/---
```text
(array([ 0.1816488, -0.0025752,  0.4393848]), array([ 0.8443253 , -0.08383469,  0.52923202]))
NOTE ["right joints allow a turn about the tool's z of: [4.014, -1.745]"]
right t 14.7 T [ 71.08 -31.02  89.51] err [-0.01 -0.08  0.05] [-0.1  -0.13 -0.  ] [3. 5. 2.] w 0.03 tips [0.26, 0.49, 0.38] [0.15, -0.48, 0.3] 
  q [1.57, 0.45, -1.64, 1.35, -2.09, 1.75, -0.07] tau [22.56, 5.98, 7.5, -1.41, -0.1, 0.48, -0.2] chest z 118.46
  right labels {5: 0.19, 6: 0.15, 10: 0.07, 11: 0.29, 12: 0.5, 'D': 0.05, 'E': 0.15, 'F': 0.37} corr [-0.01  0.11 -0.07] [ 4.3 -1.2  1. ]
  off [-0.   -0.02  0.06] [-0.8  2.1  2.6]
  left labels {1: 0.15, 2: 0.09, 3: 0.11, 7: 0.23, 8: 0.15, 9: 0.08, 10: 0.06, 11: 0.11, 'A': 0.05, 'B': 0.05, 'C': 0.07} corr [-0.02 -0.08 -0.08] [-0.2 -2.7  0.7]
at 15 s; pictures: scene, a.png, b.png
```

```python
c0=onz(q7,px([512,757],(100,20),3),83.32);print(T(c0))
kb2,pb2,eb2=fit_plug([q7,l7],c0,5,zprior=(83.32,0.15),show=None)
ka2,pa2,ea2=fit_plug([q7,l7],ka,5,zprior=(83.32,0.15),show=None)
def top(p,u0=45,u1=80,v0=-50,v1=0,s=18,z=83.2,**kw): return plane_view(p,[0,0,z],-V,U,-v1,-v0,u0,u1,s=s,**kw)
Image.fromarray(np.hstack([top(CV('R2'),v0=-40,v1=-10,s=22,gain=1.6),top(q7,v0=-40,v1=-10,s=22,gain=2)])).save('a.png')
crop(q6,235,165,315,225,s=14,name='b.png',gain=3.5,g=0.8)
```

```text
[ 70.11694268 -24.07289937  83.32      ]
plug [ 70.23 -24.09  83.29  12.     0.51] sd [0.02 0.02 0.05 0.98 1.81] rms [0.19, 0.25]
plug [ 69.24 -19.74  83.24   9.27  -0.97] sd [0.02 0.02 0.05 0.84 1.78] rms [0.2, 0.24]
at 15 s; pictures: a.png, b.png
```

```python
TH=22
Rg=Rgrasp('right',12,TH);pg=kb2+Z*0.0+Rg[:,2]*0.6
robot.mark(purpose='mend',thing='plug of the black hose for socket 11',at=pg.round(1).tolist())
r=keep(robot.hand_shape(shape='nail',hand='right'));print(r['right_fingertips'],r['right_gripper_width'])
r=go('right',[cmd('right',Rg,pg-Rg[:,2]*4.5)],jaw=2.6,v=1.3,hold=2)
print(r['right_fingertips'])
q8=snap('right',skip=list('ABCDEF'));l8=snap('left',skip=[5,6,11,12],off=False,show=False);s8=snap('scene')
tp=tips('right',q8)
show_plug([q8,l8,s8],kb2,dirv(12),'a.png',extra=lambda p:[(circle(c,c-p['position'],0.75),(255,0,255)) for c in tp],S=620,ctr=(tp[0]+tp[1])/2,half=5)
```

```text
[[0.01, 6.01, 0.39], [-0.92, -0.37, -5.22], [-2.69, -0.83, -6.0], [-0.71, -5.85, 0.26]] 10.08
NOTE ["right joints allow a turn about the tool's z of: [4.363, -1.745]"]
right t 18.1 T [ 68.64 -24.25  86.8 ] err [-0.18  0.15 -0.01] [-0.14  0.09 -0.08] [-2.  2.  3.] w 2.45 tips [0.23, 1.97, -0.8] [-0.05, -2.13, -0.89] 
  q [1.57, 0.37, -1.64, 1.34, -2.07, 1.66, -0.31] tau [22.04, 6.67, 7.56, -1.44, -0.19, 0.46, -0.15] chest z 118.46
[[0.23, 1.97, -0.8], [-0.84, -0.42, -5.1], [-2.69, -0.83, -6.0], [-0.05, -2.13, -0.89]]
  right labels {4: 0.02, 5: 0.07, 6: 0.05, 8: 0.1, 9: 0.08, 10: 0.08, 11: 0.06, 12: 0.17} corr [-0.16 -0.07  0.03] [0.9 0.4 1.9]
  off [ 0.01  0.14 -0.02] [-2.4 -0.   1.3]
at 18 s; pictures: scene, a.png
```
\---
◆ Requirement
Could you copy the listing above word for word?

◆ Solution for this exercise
```text
(array([ 0.1816488, -0.0025752,  0.4393848]), array([ 0.8443253 , -0.08383469,  0.52923202]))
NOTE ["right joints allow a turn about the tool's z of: [4.014, -1.745]"]
right t 14.7 T [ 71.08 -31.02  89.51] err [-0.01 -0.08  0.05] [-0.1  -0.13 -0.  ] [3. 5. 2.] w 0.03 tips [0.26, 0.49, 0.38] [0.15, -0.48, 0.3] 
  q [1.57, 0.45, -1.64, 1.35, -2.09, 1.75, -0.07] tau [22.56, 5.98, 7.5, -1.41, -0.1, 0.48, -0.2] chest z 118.46
  right labels {5: 0.19, 6: 0.15, 10: 0.07, 11: 0.29, 12: 0.5, 'D': 0.05, 'E': 0.15, 'F': 0.37} corr [-0.01  0.11 -0.07] [ 4.3 -1.2  1. ]
  off [-0.   -0.02  0.06] [-0.8  2.1  2.6]
  left labels {1: 0.15, 2: 0.09, 3: 0.11, 7: 0.23, 8: 0.15, 9: 0.08, 10: 0.06, 11: 0.11, 'A': 0.05, 'B': 0.05, 'C': 0.07} corr [-0.02 -0.08 -0.08] [-0.2 -2.7  0.7]
at 15 s; pictures: scene, a.png, b.png
```

```python
c0=onz(q7,px([512,757],(100,20),3),83.32);print(T(c0))
kb2,pb2,eb2=fit_plug([q7,l7],c0,5,zprior=(83.32,0.15),show=None)
ka2,pa2,ea2=fit_plug([q7,l7],ka,5,zprior=(83.32,0.15),show=None)
def top(p,u0=45,u1=80,v0=-50,v1=0,s=18,z=83.2,**kw): return plane_view(p,[0,0,z],-V,U,-v1,-v0,u0,u1,s=s,**kw)
Image.fromarray(np.hstack([top(CV('R2'),v0=-40,v1=-10,s=22,gain=1.6),top(q7,v0=-40,v1=-10,s=22,gain=2)])).save('a.png')
crop(q6,235,165,315,225,s=14,name='b.png',gain=3.5,g=0.8)
```

```text
[ 70.11694268 -24.07289937  83.32      ]
plug [ 70.23 -24.09  83.29  12.     0.51] sd [0.02 0.02 0.05 0.98 1.81] rms [0.19, 0.25]
plug [ 69.24 -19.74  83.24   9.27  -0.97] sd [0.02 0.02 0.05 0.84 1.78] rms [0.2, 0.24]
at 15 s; pictures: a.png, b.png
```

```python
TH=22
Rg=Rgrasp('right',12,TH);pg=kb2+Z*0.0+Rg[:,2]*0.6
robot.mark(purpose='mend',thing='plug of the black hose for socket 11',at=pg.round(1).tolist())
r=keep(robot.hand_shape(shape='nail',hand='right'));print(r['right_fingertips'],r['right_gripper_width'])
r=go('right',[cmd('right',Rg,pg-Rg[:,2]*4.5)],jaw=2.6,v=1.3,hold=2)
print(r['right_fingertips'])
q8=snap('right',skip=list('ABCDEF'));l8=snap('left',skip=[5,6,11,12],off=False,show=False);s8=snap('scene')
tp=tips('right',q8)
show_plug([q8,l8,s8],kb2,dirv(12),'a.png',extra=lambda p:[(circle(c,c-p['position'],0.75),(255,0,255)) for c in tp],S=620,ctr=(tp[0]+tp[1])/2,half=5)
```

```text
[[0.01, 6.01, 0.39], [-0.92, -0.37, -5.22], [-2.69, -0.83, -6.0], [-0.71, -5.85, 0.26]] 10.08
NOTE ["right joints allow a turn about the tool's z of: [4.363, -1.745]"]
right t 18.1 T [ 68.64 -24.25  86.8 ] err [-0.18  0.15 -0.01] [-0.14  0.09 -0.08] [-2.  2.  3.] w 2.45 tips [0.23, 1.97, -0.8] [-0.05, -2.13, -0.89] 
  q [1.57, 0.37, -1.64, 1.34, -2.07, 1.66, -0.31] tau [22.04, 6.67, 7.56, -1.44, -0.19, 0.46, -0.15] chest z 118.46
[[0.23, 1.97, -0.8], [-0.84, -0.42, -5.1], [-2.69, -0.83, -6.0], [-0.05, -2.13, -0.89]]
  right labels {4: 0.02, 5: 0.07, 6: 0.05, 8: 0.1, 9: 0.08, 10: 0.08, 11: 0.06, 12: 0.17} corr [-0.16 -0.07  0.03] [0.9 0.4 1.9]
  off [ 0.01  0.14 -0.02] [-2.4 -0.   1.3]
at 18 s; pictures: scene, a.png
```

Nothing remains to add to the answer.